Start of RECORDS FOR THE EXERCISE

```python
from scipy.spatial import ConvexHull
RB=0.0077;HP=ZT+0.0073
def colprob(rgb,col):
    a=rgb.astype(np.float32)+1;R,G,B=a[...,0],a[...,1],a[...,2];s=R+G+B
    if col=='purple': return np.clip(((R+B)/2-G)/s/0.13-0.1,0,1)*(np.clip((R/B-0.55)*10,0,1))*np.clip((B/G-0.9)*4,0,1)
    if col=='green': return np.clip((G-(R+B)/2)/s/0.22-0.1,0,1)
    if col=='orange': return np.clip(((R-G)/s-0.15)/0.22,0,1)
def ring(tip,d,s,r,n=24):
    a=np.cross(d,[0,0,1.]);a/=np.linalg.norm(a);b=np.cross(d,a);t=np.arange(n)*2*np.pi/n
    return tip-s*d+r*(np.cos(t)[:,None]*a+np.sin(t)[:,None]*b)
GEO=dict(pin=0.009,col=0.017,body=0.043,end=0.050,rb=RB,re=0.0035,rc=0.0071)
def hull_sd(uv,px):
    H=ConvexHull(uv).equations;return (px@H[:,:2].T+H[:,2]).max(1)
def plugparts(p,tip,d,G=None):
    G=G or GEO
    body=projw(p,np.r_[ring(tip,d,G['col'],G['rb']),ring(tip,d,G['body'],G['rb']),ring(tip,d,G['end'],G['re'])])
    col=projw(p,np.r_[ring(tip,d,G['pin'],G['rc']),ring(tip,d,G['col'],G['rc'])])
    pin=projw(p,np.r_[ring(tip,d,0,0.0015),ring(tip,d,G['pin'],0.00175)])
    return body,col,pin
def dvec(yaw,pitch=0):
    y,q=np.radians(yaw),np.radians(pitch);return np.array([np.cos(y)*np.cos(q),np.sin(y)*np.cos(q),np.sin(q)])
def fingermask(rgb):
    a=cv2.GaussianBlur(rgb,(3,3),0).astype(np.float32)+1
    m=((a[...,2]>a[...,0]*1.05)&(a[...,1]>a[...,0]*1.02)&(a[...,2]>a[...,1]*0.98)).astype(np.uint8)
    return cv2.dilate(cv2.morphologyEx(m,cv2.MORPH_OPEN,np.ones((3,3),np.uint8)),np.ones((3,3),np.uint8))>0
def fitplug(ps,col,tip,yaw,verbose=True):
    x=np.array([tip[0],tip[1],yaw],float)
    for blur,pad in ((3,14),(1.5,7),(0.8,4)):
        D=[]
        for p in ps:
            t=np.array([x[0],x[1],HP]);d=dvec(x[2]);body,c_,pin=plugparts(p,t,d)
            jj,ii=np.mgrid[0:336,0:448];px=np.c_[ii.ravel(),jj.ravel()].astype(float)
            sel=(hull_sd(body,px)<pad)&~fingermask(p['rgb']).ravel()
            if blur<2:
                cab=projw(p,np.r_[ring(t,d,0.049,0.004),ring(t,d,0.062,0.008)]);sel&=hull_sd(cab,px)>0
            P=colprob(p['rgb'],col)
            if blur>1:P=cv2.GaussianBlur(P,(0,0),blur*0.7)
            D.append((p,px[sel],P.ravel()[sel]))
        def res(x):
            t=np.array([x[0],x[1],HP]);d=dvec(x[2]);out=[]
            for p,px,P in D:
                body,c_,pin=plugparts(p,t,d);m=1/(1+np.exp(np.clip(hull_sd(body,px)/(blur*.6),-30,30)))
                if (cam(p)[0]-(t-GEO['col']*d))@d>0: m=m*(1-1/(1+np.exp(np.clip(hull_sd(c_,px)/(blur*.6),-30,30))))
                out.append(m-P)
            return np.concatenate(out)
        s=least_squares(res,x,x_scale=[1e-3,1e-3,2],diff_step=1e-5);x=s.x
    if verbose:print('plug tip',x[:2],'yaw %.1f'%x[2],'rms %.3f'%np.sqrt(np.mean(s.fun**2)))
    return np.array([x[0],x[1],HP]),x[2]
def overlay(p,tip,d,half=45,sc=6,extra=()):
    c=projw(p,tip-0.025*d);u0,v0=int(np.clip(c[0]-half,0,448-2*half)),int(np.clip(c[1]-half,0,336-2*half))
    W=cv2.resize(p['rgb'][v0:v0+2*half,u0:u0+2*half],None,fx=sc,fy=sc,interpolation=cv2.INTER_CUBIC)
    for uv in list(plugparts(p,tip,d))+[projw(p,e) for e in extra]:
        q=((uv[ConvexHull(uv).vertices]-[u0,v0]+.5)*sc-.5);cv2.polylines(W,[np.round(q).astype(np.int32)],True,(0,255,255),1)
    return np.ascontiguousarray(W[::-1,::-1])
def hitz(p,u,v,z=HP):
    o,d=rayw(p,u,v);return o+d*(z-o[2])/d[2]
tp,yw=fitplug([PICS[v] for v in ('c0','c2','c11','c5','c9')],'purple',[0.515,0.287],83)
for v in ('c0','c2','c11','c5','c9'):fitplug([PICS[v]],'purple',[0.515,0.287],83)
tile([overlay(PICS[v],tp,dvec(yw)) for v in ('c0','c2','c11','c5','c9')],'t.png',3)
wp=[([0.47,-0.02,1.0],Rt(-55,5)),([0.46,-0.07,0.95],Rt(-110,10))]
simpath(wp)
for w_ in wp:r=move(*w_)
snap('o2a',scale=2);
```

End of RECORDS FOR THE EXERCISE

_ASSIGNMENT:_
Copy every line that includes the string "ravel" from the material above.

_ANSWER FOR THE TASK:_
            jj,ii=np.mgrid[0:336,0:448];px=np.c_[ii.ravel(),jj.ravel()].astype(float)
            sel=(hull_sd(body,px)<pad)&~fingermask(p['rgb']).ravel()
            D.append((p,px[sel],P.ravel()[sel]))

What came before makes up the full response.